Figure 2B: Seizure-free interval: spike slow complex waves and polyspike slow complex waves during sleep period (A
hospital visit on Apr. 2019).
Figure 2C: Seizure-free interval: spike wave burst during sleep period (A hospital visit on Apr. 2019)
In order to identify the causes of the patient’s seizures, we conducted Whole Exome Sequencing (WES) based on Nextgeneration sequencing for the patient. a heterozygous missense mutation in SCN2A gene (c.3686 A>T p.Asp1229Val) reference transcript, NM_001040143) was detected in the patient. This variant was further confirmed by Sanger Sequencing, and not detected in either of the healthy parents, which indicated that this variant was de novo (Figure 3A). No other pathogenic variants were detected in more than approximately 800 genes that were defined by the OMIM database as related with epilepsy syndromes for this patient (Figures 3B & 3C). The mutation c.3686 A>T (p.Asp1229Val) either not being recorded in any clincial disease-related database (Clinvar and HGMD), nor in Human genome databases (1000 Genome and Genome mutation frequency database). The function prediction databases (SIFT and polyphen, etc.) predicted this mutation to be damaging. This variant was evaluated as a pathogenic mutation based on the standards and guidelines of ACMG.

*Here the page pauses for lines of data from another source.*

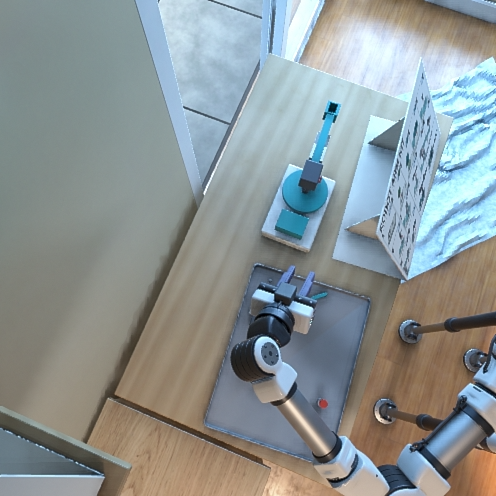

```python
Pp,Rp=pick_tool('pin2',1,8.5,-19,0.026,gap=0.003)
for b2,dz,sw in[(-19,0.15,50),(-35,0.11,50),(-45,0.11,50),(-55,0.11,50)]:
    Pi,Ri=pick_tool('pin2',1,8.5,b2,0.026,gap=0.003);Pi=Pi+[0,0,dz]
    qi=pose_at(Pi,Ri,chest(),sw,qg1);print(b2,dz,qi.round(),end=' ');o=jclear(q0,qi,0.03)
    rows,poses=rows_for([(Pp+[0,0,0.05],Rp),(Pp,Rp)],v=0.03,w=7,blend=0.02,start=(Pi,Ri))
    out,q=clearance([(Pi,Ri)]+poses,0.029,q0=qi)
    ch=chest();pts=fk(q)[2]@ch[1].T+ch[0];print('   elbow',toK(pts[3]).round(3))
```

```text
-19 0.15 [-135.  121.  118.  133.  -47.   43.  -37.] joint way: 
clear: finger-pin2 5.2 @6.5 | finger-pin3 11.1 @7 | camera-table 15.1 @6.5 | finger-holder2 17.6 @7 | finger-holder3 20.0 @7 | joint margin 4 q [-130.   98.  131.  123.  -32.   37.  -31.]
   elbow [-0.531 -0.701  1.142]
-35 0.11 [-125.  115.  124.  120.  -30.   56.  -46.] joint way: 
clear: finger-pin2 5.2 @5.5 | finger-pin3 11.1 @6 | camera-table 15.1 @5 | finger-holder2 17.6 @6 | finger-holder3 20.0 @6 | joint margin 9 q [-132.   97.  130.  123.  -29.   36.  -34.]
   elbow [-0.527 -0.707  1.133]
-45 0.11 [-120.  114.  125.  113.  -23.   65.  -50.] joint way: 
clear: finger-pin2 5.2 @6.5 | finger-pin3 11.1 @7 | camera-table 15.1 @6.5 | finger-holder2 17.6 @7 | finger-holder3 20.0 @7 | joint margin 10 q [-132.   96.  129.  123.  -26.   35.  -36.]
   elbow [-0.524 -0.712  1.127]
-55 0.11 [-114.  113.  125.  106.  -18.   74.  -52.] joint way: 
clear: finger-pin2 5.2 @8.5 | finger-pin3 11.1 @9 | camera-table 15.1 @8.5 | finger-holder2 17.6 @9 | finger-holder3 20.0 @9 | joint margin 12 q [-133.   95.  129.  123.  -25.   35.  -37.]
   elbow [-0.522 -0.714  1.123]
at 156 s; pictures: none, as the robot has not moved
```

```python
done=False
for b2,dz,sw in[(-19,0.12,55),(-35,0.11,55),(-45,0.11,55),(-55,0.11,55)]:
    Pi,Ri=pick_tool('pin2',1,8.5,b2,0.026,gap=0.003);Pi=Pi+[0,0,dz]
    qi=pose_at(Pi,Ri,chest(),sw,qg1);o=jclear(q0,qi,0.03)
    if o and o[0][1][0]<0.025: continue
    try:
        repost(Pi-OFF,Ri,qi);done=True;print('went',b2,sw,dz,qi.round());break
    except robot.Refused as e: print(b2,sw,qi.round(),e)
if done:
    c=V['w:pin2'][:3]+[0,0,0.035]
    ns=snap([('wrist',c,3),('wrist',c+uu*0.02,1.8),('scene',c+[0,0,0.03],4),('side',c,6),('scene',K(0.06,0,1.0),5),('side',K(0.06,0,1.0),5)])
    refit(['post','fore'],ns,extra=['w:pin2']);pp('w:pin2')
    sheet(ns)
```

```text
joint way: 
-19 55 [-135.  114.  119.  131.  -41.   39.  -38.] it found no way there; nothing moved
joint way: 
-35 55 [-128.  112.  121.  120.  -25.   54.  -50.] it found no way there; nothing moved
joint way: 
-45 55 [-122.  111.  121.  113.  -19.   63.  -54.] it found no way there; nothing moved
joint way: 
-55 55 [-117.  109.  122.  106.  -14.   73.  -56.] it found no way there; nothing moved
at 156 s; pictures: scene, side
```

Figure 3A: Patient’s result (AT) : Sanger sequencing of the SCN2A gene mutation (c.3686 A>T p.Asp1229Val). sequencing
result of the patient showed a heterozygous A-to-T de novo transition (red arrow) at codon 3686 resulting in amino acid
exchange (A->T; Asp -> Val).
Figure 3B: Sanger sequencing of the SCN2A gene mutation (c.3686 A>T p.Asp1229Val). Wild-type sequence in patient’s
mother and father (red arrow). Patient’s mother (AA).

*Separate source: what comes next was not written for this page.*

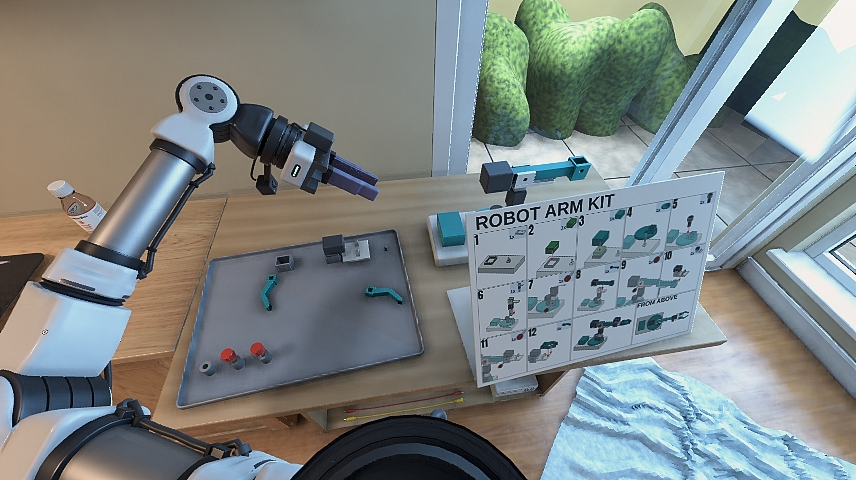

Figure 3C: Sanger sequencing of the SCN2A gene mutation (c.3686 A>T p.Asp1229Val). Wild-type sequence in patient’s
mother and father (red arrow). Patient’s father (AA).

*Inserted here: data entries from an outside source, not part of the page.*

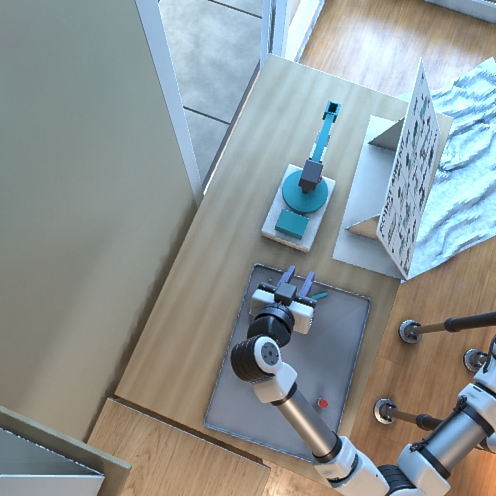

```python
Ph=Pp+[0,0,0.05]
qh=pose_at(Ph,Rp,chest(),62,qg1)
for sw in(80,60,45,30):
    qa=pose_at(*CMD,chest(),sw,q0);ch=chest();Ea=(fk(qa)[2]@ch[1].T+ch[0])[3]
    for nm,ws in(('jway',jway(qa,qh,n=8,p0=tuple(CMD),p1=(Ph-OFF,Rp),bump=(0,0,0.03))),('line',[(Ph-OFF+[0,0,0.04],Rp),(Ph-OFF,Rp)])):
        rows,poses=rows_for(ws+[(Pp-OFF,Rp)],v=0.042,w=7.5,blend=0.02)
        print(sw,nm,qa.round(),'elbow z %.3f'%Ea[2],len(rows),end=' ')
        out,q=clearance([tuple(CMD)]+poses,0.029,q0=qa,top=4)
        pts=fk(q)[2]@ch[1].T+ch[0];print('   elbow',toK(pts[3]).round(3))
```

Pathogenic variants in SCN2A are reported in a spectrum
of neurodevelopmental disorders including developmental and
epileptic encephalopathies, benign familial neonatal-infantile
seizures, episodic ataxia, and autism spectrum disorder and
intellectual disability with and without seizures [1]. More than
1000 mutaions of SCN1A gene were reported in the Clinvar
database, including deletion, duplication, indel, insertion and single
nucleotide types. Around 70% of those variations was evaluated as
responsible for the occurences of Benign familial infantile seizures
or early infantile epileptic encephalopathy 11. The single nucleotide
mutations were the most frequently reported mutations and were
84% in the total mutation types. However, only about 8.5% of the
single nucleotide mutations were due to de-nove mutations in the
SCN2A gene. Comparing with the 65% of the de-novo rate in the
SCN1A gene, the rate of de-novo in the SCN2A gene is significantly
lower [6]. We evaluated WES data from 332 Chinese patients with
epilepsy and identified the one de-nove missense mutation in the
SCN2A in this patient and the mutation was evaluated as the cause
of the disease. Generally, the de-novo mutations of SCN2A gene
often lead to severe phenotype with developmental delay [3]. The
patient in our case reported here is only 5 years old, but she had
epilepsy syndromes for more than three years and had more severe
symptoms such as poor orientation, cognition, memory, calculation,
and attention et al.
The mutation of the SCN2A gene we detected (c.3686 A>T
p.Asp1229Val) has not been recorded in the Clinvar database as
of today [6]. Our report provided further evidence for the cause
of epilepsy from a genetic level. We predict the result will be
immediately useful for the clinical interpretation of SCN2A variants,
and also provides deeper insights for SCN2A mutations associated
with the broad clinical spectrum of seizures.
The experimental protocol was established, according to the ethical guidelines of the Helsinki Declaration and was approved by the Human Ethics Committee of the Second Hospital of Shanxi Medical University. Written informed consent was obtained from individual or guardian participants. This study was supported in the part by grants from the Epilepsy Research Fund (UCB No. 2014007) from China antiepileptic Association.